I put up my hand to stop her. There’s only so many disclosures I can take in one day. “Spare me the details,” I tell her. “Just tell me. Is he still around? You in any danger?”
“Uh-uh. It was a hit-and-run. It was my own stupid fault.”
“Yeah, well maybe you should throw in the towel on this acting thing. Take a long look at what it’s costing you.”
She nods. “Yeah, maybe I should.” But in the next second, her expression turns from resignation to hope. “Hey, but you know that old dude who came to the wedding today? The one who gave Mom her start? His son—the one who brought him—works in TV out in Hollywood. Directs a soap opera. So when I told him I’m an actor, he said that they’re going to be casting for a new character, an ingenue type that I might be right for. And that if I went out there, he could make sure I got an audition. He gave me his card, told me to call him. I can’t afford the flight, but maybe Mom or Viveca will lend me the money. He didn’t promise anything, but it might be worth it to take a shot. You know?”
“Marissa . . .”
“I know, I know. But like I said, so much of it is about making connections. Who you know, who you happen to run into.”
I’m too weary to come up with a counterargument, and she’s going to do what she wants anyway. And besides, I’ve got bigger problems.
When we hear a car pull up outside, we both look over at the window.

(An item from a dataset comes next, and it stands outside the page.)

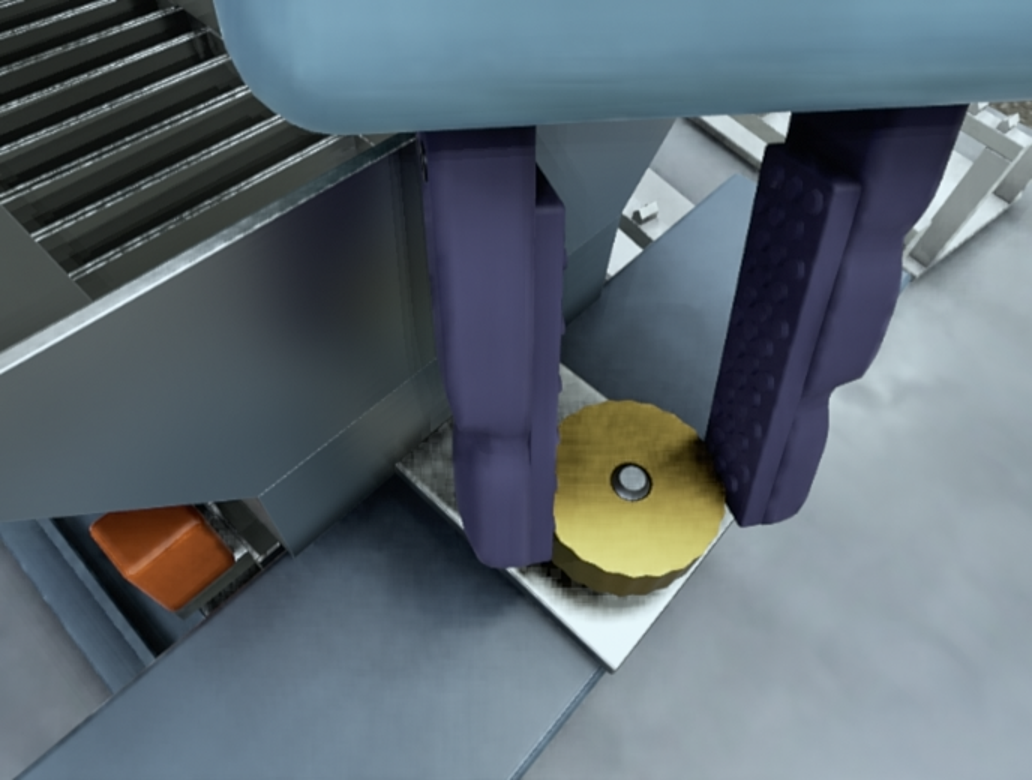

Look back at each other. “Who’s this?” Marissa says. “I hope it’s not that creepy cousin of hers. He wouldn’t come back here. Would he?” Car doors slam. Two of them. She gets up and goes over to the window, yanks the shade. “The police? What the hell do they want?”
Me, I think. They want me. But how the hell . . . ? Someone must have seen me carrying the body out of the woods after all. Gotten the license plate. They must have traced it back to the rental car place. Or maybe that guy was down there at the cottage. Maybe I wasn’t just seeing things. “I’m going down,” Marissa says. At the doorway, she stops. Looks back at me. “You coming?”